Olmstad - Gränna 17 km
We beginnen vandaag in onversneden mooi weer. We lopen over heerlijke landwegen tussen de houten huizen en nemen de eerste pauze in een stukje grasland vol margrieten en boterbloemen. Dan lopen we door een bos naar de oever van Vättern. De oever bestaat uit groene kliffen. Het pad gaat op en neer over rotsen en stukjes eenmanspad. Het is er prachtig, met zicht op het meer en mooie begroeiing. De voortgang is wel langzaam en Gea heeft last van haar voeten, maar het weerhoudt haar niet van het genieten.
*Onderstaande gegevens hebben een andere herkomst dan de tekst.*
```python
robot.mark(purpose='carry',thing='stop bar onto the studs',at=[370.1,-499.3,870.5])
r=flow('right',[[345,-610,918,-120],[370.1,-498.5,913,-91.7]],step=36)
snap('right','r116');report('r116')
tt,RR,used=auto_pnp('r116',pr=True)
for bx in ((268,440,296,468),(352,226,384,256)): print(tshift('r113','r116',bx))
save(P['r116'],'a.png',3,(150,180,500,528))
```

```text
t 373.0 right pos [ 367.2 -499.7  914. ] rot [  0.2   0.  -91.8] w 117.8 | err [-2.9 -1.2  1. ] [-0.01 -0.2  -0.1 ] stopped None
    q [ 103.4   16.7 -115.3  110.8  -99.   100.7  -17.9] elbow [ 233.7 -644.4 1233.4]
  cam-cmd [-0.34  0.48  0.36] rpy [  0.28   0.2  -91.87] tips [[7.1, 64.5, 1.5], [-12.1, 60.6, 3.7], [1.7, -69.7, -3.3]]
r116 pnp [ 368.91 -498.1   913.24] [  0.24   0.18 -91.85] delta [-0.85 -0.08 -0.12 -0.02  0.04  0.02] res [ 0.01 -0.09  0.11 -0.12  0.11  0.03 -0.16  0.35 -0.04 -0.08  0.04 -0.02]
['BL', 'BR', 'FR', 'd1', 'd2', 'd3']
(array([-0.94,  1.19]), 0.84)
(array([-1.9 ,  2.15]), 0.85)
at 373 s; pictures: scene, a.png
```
Daarna meer landwegen met mooie houten huizen. Zonder uitzondering hebben ze een of meerdere appelbomen in de voortuin. Het fruit ligt voor het oprapen. Af en toe proberen we een appeltje, maar ze zijn over het algemeen toch te zuur.
Na een oude watermolen bij een schilderachtige waterval lopen we Gränna in.
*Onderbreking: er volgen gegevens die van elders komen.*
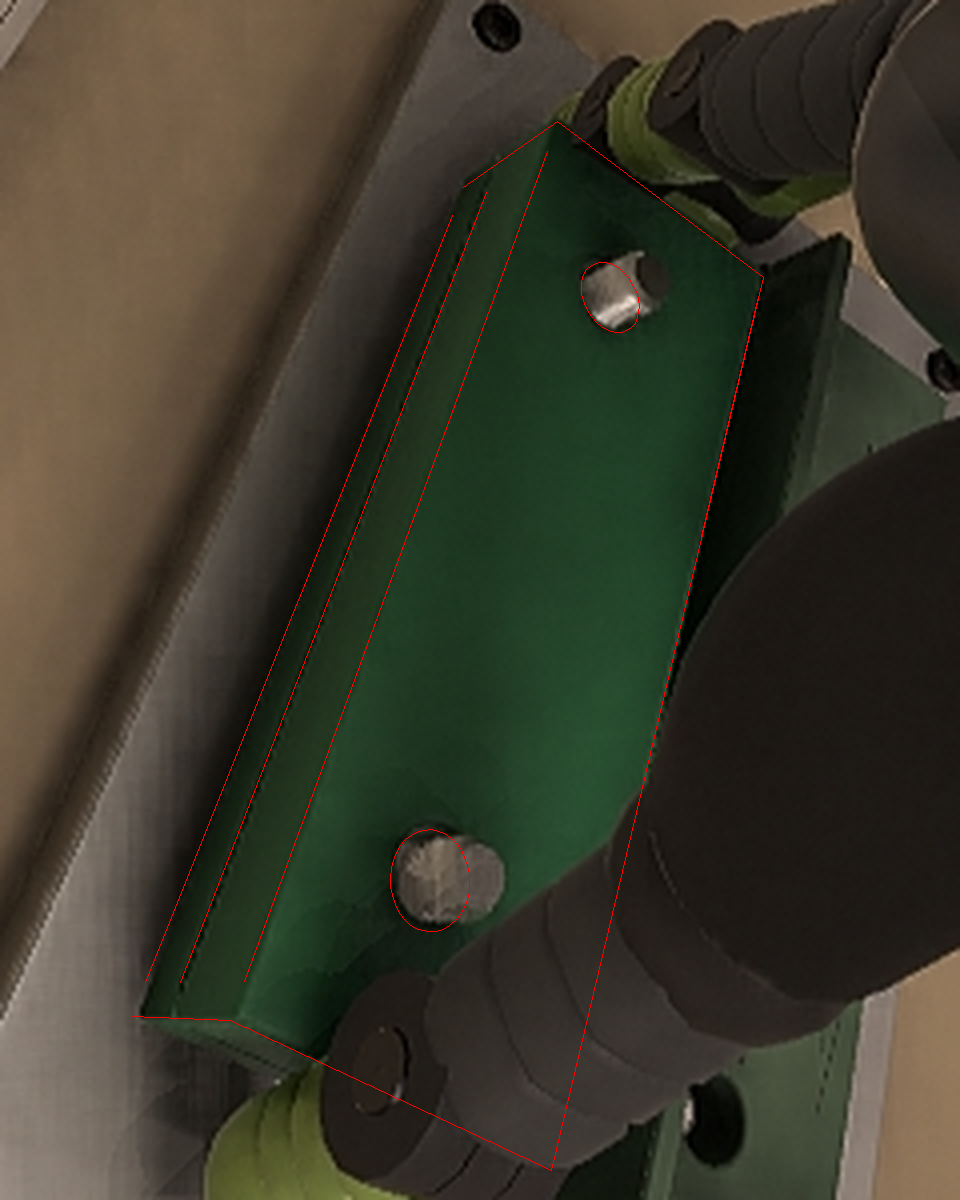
Een plaatje van hoofdstraat. Eentje die zo in een aflevering van Pipi Langkous zou passen. Houten winkels in alle kleuren met vrolijke zonweringen en gezellige etalages.
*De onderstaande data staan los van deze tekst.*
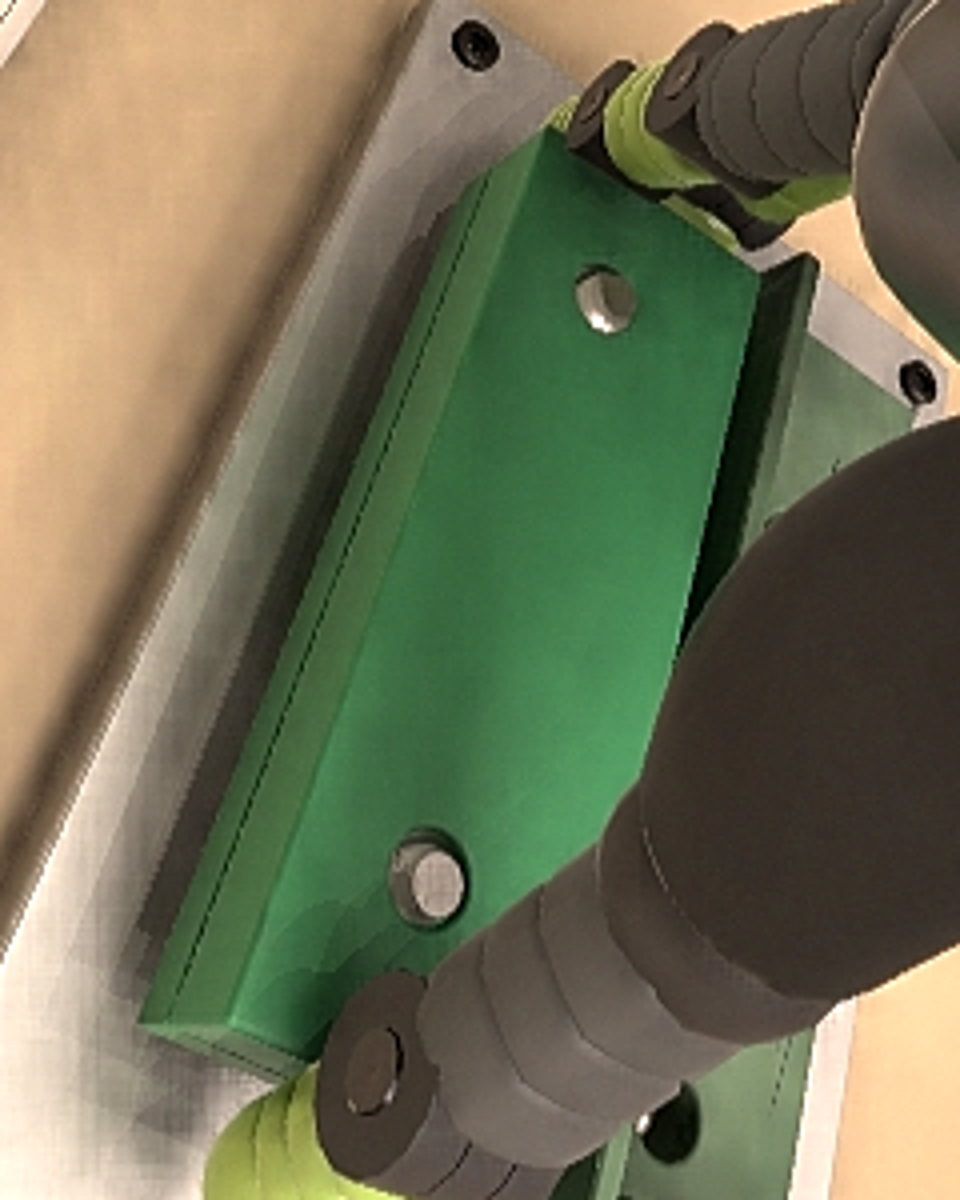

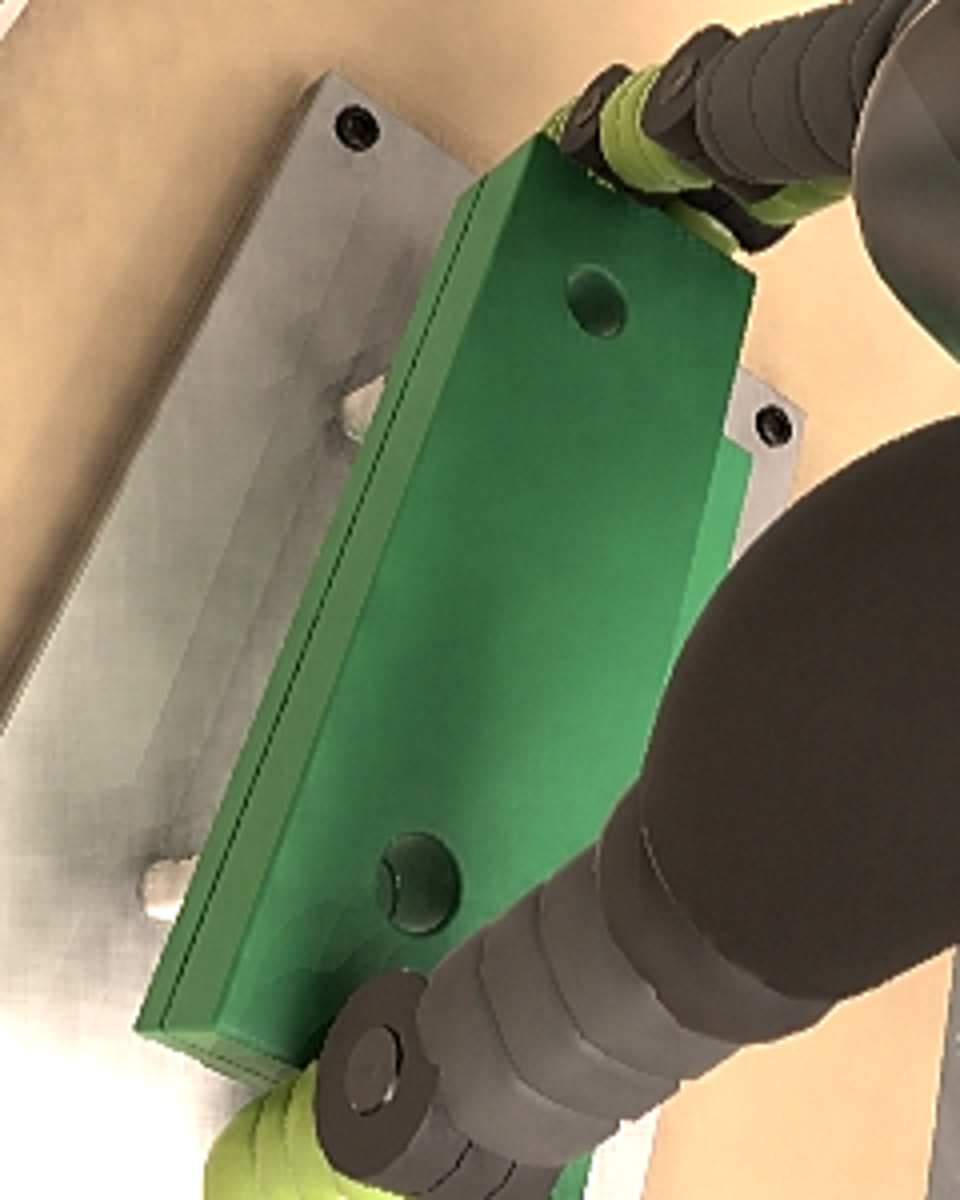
Gränna blijkt bekend te staan om de Polkargris, een rood-witte zuurstok met muntsmaak. De Polkargris werd hier ‘uitgevonden’. Veel toeristische winkeltjes zijn aan de zuurstok en aanpalend snoepgoed gewijd.
We overnachten wederom in het parochiehuis. Pal naast de kerk in de hoofdstraat. Heel gezellig. Ondertussen weten we dat er maar enkele tientallen pelgrims per jaar dit pad lopen. We hebben het hele pand voor onszelf. Het gaat weer iets minder goed met Gea's voeten maar ze wil van geen ophouden weten.